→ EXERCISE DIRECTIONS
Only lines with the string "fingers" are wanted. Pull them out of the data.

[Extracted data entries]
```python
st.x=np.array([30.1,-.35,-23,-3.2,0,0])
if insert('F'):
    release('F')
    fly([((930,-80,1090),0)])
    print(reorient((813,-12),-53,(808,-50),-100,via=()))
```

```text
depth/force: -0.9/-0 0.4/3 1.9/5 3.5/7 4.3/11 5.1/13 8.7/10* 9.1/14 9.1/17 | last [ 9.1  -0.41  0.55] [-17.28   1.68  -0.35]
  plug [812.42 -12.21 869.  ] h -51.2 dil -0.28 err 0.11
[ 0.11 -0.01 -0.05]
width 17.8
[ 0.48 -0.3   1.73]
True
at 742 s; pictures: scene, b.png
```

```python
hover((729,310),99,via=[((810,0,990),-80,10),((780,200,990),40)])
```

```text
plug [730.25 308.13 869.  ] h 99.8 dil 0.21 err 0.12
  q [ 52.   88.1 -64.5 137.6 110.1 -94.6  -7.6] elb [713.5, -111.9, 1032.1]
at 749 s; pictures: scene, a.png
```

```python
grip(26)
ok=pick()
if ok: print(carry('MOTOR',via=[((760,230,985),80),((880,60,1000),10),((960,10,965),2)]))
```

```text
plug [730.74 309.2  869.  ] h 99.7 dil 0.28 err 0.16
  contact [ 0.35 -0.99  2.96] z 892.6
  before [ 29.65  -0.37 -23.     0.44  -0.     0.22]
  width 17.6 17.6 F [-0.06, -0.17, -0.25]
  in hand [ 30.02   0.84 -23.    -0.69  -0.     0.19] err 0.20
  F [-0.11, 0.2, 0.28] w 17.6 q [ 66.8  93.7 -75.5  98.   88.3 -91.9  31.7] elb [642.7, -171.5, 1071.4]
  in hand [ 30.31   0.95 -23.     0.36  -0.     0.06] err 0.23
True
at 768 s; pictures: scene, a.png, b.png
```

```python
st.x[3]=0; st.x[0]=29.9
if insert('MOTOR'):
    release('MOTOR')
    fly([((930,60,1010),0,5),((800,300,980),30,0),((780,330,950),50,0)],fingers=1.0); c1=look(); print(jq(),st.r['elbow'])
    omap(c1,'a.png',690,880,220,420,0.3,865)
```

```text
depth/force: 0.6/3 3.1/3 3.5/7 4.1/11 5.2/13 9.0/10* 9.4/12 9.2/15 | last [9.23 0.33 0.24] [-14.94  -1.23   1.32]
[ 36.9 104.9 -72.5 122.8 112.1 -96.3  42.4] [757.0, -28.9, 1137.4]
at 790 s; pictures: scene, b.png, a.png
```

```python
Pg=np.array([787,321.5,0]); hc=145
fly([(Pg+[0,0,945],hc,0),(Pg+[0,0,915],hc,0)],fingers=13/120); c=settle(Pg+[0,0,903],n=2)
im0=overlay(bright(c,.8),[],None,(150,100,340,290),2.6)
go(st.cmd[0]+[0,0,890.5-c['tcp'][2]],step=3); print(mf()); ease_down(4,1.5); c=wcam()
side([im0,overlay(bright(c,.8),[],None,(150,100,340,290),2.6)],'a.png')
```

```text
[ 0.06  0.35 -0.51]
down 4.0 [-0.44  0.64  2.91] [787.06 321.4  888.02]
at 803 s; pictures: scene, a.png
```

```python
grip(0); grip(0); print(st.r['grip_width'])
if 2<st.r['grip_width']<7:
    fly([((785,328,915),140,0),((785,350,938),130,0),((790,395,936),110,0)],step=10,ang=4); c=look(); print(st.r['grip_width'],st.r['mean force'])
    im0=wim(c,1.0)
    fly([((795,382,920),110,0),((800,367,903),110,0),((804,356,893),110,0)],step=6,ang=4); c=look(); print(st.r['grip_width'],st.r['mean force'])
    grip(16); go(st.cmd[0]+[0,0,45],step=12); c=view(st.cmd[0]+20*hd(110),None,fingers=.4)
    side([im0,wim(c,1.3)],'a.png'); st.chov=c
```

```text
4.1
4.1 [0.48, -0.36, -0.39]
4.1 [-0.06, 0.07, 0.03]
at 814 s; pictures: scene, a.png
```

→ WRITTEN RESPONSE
    fly([((930,60,1010),0,5),((800,300,980),30,0),((780,330,950),50,0)],fingers=1.0); c1=look(); print(jq(),st.r['elbow'])
fly([(Pg+[0,0,945],hc,0),(Pg+[0,0,915],hc,0)],fingers=13/120); c=settle(Pg+[0,0,903],n=2)
    grip(16); go(st.cmd[0]+[0,0,45],step=12); c=view(st.cmd[0]+20*hd(110),None,fingers=.4)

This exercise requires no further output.